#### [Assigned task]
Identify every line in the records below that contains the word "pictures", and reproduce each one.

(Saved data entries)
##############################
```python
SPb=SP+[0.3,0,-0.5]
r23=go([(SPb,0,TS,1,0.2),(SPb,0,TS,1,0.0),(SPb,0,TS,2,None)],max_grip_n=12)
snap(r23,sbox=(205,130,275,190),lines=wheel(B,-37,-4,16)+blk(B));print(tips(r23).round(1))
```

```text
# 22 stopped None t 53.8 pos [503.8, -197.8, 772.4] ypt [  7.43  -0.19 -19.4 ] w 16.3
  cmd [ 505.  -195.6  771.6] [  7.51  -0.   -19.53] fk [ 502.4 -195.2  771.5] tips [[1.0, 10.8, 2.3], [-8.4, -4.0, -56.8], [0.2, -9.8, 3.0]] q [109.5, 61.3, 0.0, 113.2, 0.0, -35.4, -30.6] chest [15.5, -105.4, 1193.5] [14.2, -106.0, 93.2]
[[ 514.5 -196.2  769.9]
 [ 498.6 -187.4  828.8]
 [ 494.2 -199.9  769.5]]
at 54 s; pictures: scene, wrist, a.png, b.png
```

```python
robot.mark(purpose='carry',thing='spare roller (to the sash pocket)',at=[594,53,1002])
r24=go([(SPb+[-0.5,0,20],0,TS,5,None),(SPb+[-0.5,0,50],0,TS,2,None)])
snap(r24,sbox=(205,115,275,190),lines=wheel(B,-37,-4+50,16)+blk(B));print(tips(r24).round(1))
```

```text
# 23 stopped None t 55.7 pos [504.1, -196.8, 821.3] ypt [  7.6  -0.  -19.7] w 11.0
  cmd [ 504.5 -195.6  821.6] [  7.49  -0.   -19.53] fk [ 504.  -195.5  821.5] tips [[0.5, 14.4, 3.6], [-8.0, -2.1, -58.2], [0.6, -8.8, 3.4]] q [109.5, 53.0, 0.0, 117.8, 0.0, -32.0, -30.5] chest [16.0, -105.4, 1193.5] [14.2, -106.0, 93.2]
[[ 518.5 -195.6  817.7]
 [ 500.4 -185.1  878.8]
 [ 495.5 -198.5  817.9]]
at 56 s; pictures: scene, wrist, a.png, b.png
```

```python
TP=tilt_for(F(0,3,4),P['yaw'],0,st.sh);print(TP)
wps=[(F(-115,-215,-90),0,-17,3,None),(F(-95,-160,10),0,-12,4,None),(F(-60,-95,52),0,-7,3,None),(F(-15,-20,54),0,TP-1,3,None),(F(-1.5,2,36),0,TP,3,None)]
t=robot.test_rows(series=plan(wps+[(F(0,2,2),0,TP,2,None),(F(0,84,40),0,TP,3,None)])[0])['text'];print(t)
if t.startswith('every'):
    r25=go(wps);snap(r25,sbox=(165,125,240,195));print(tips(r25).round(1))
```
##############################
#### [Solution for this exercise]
at 54 s; pictures: scene, wrist, a.png, b.png
at 56 s; pictures: scene, wrist, a.png, b.png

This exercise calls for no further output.